For a long moment he regarded her with a face so expressionless that she was not-sure whether he was looking at her or was deep in his own thoughts. Then with startling abruptness he began to dictate a memorandum.

It was an instant before Kate realized she was meant to be taking it down in shorthand, and she began to write furiously, so intent on keeping up with the words that what he said made no sense to her. He worked for an hour without stopping, and only during a momentary pause while he garnered his thoughts did she wonder whether there was a mechanical process by which he had been able to divert all telephone calls to his office, for none of the three telephones on his desk rang to disturb them.

At last he finished dictating and leaned back in his chair, sly amusement on his face. "Type that back for me, Miss… err… if you've managed to get it down!"

"Yes, Sir Angus. And my name is Kate Quinn."

"Thank you for reminding me."

 The red telephone in front of him gave a delicate chime and he lifted it up and began to speak into it.

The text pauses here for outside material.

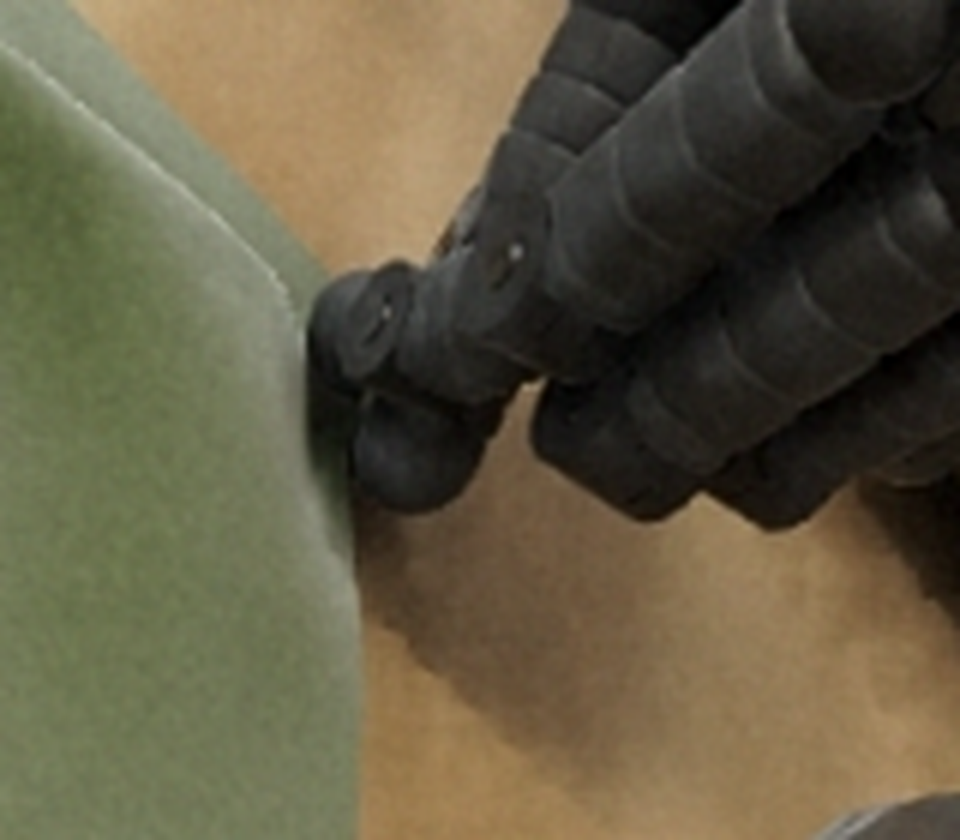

Kate went out, quietly closing his door behind her. But once outside her calmness disappeared and she leaned against the lintel, her body trembling too much for her to walk any further. What a tyrant the man was! She had told him she was capable of working for him provided he gave her a fair chance; and the dictation she now had in her notebook was his idea of fair! Angrily she crossed over to Miss Evans' desk. If Sir Angus had set out deliberately to use words that had never appeared in any shorthand instruction book he could not have succeeded better. But she would show him. If it was the last thing she did she would make him eat his words; make him take back his criticism of her.

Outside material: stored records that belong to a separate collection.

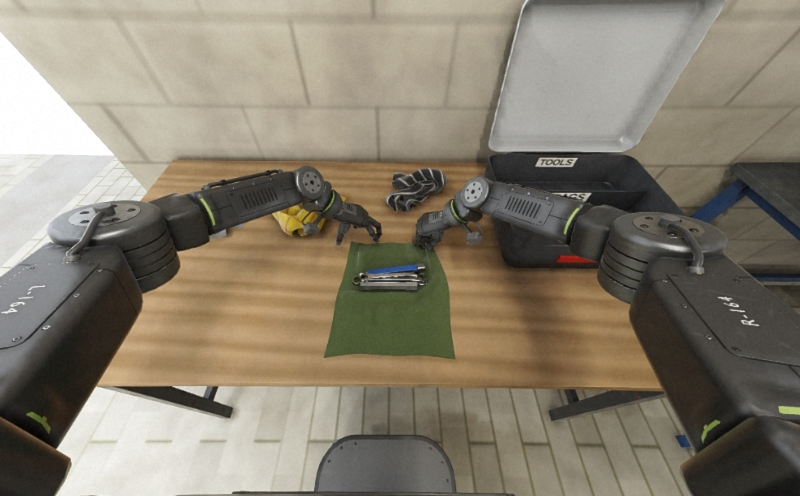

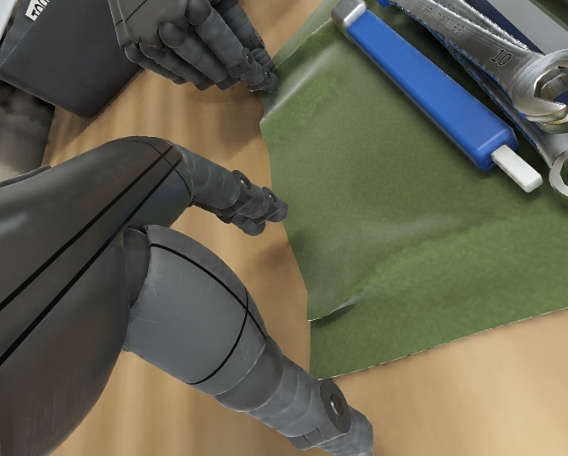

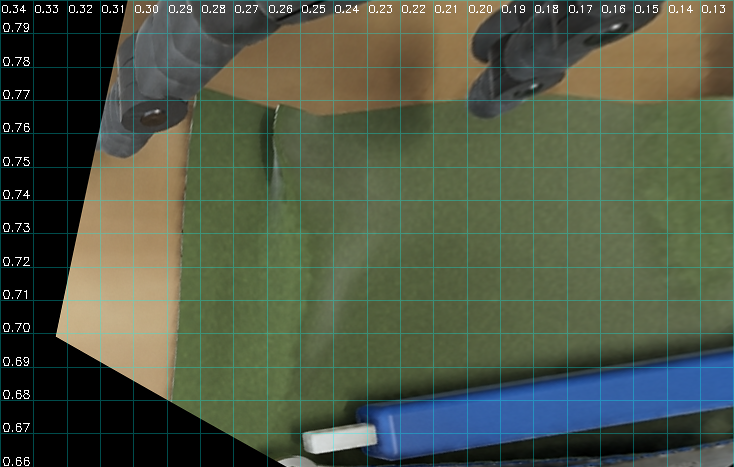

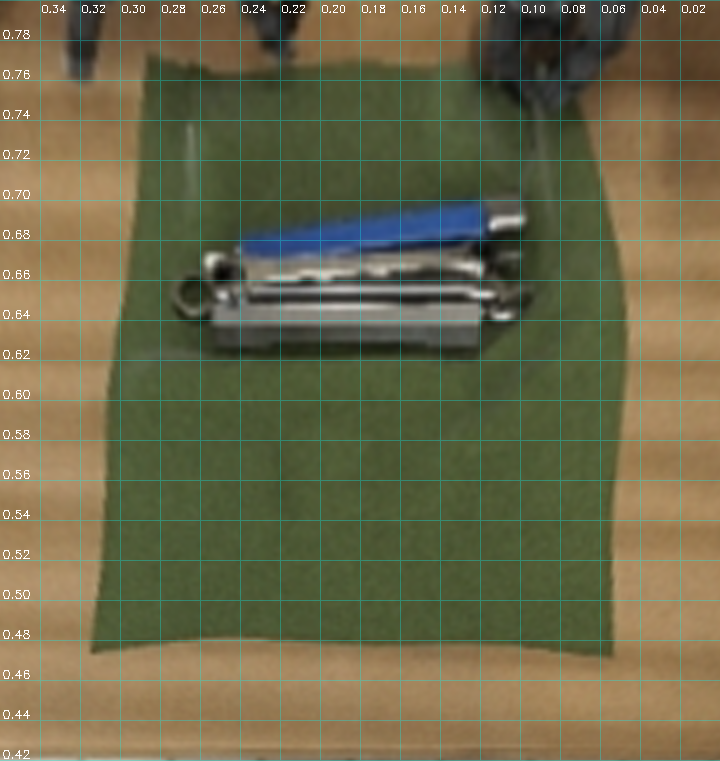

She whipped the cover from the typewriter, giving muttered thanks that it was the same type as her own electric machine. Then she went through each filled-in page in her notebook, and not until she had carefully put in every one of the words which speed had forced her to omit did she commence to type. Several times she was interrupted by telephone calls, but it was exactly noon when she reentered Sir Angus's office with the typed draft of his memorandum. He went through it critically and she stood in front of him, outwardly calm but inwardly quaking. "Excellent," he said slowly, and handed it back to her. "Do a final copy of it ready for tomorrow morning. Now let's get down to some letters."